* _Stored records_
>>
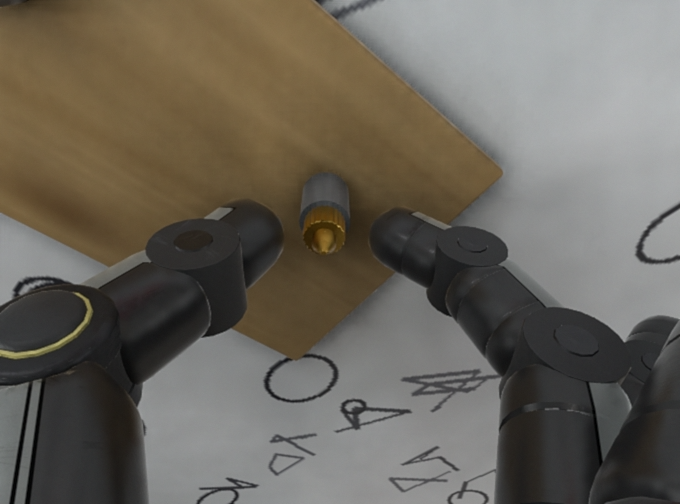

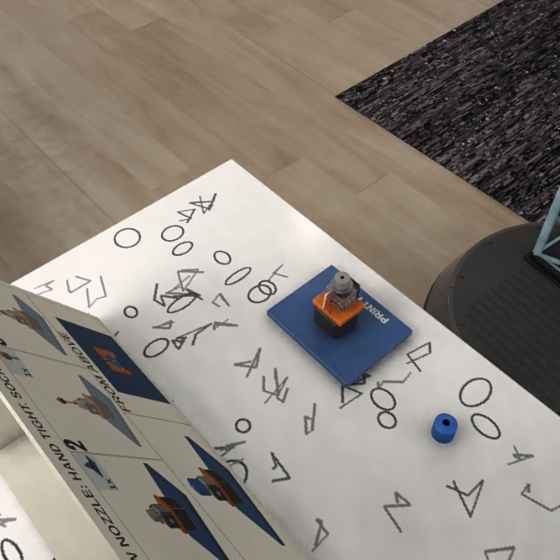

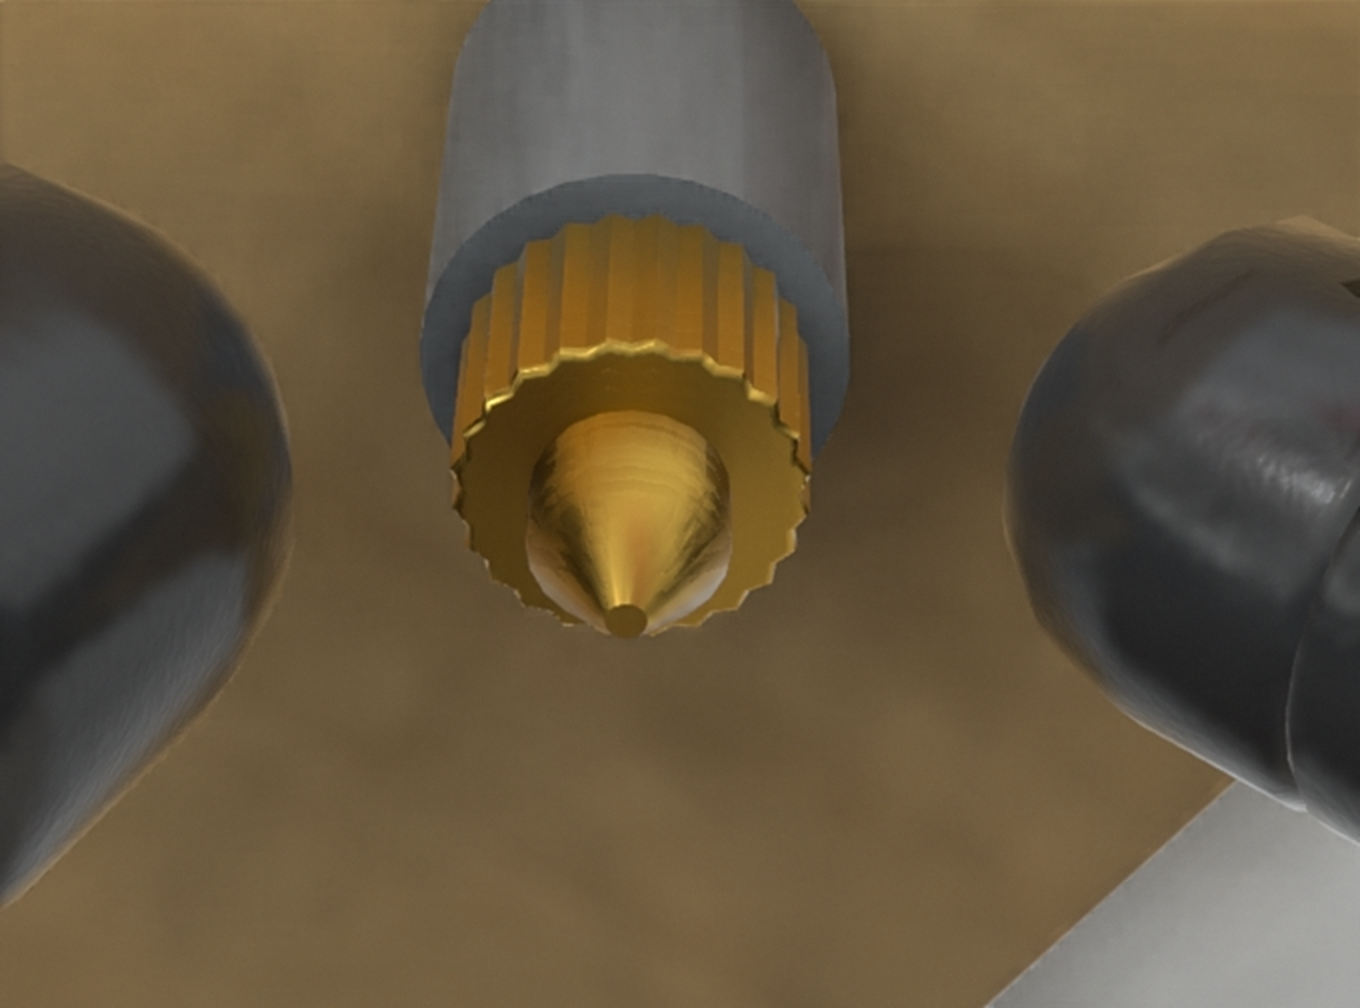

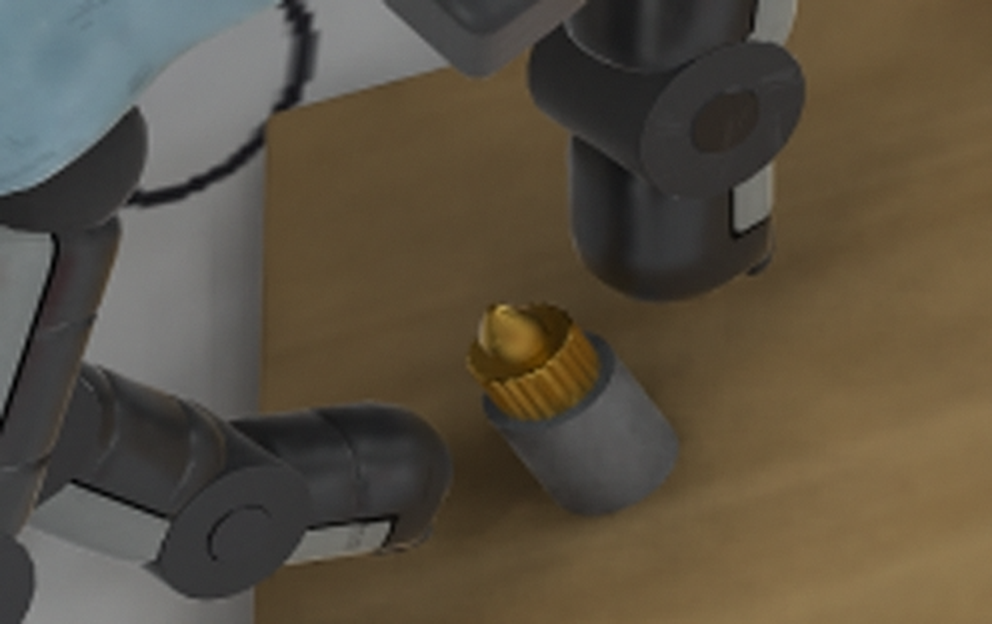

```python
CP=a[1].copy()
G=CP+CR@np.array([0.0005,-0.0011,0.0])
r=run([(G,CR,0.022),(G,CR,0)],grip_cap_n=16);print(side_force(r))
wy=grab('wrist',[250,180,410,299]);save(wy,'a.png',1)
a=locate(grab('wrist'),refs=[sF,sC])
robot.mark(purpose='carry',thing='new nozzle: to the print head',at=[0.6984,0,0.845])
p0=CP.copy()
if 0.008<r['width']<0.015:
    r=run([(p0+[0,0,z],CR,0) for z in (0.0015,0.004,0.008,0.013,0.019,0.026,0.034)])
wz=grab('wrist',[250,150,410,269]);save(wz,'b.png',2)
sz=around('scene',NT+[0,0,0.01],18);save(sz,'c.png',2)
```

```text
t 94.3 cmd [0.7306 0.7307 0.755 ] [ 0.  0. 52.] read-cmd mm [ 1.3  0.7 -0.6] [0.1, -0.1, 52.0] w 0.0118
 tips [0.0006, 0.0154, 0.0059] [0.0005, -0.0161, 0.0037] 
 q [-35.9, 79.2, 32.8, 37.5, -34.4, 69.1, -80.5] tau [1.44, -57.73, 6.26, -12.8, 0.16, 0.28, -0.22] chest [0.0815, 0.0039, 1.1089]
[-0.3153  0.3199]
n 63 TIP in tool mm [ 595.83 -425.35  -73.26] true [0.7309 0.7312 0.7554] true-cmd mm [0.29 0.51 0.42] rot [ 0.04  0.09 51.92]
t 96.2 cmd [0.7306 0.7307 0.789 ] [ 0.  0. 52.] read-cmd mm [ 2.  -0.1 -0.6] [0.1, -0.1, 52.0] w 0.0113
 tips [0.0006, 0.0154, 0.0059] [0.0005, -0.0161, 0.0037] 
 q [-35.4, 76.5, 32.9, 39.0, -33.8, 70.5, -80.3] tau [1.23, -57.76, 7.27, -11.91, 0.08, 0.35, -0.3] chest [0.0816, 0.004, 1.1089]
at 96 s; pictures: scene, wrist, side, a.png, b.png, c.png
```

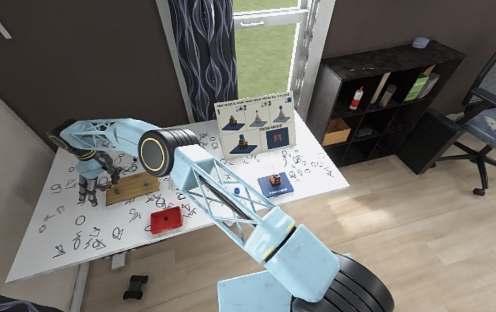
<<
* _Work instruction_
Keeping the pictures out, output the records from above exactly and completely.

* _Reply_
```python
CP=a[1].copy()
G=CP+CR@np.array([0.0005,-0.0011,0.0])
r=run([(G,CR,0.022),(G,CR,0)],grip_cap_n=16);print(side_force(r))
wy=grab('wrist',[250,180,410,299]);save(wy,'a.png',1)
a=locate(grab('wrist'),refs=[sF,sC])
robot.mark(purpose='carry',thing='new nozzle: to the print head',at=[0.6984,0,0.845])
p0=CP.copy()
if 0.008<r['width']<0.015:
    r=run([(p0+[0,0,z],CR,0) for z in (0.0015,0.004,0.008,0.013,0.019,0.026,0.034)])
wz=grab('wrist',[250,150,410,269]);save(wz,'b.png',2)
sz=around('scene',NT+[0,0,0.01],18);save(sz,'c.png',2)
```

```text
t 94.3 cmd [0.7306 0.7307 0.755 ] [ 0.  0. 52.] read-cmd mm [ 1.3  0.7 -0.6] [0.1, -0.1, 52.0] w 0.0118
 tips [0.0006, 0.0154, 0.0059] [0.0005, -0.0161, 0.0037] 
 q [-35.9, 79.2, 32.8, 37.5, -34.4, 69.1, -80.5] tau [1.44, -57.73, 6.26, -12.8, 0.16, 0.28, -0.22] chest [0.0815, 0.0039, 1.1089]
[-0.3153  0.3199]
n 63 TIP in tool mm [ 595.83 -425.35  -73.26] true [0.7309 0.7312 0.7554] true-cmd mm [0.29 0.51 0.42] rot [ 0.04  0.09 51.92]
t 96.2 cmd [0.7306 0.7307 0.789 ] [ 0.  0. 52.] read-cmd mm [ 2.  -0.1 -0.6] [0.1, -0.1, 52.0] w 0.0113
 tips [0.0006, 0.0154, 0.0059] [0.0005, -0.0161, 0.0037] 
 q [-35.4, 76.5, 32.9, 39.0, -33.8, 70.5, -80.3] tau [1.23, -57.76, 7.27, -11.91, 0.08, 0.35, -0.3] chest [0.0816, 0.004, 1.1089]
at 96 s; pictures: scene, wrist, side, a.png, b.png, c.png
```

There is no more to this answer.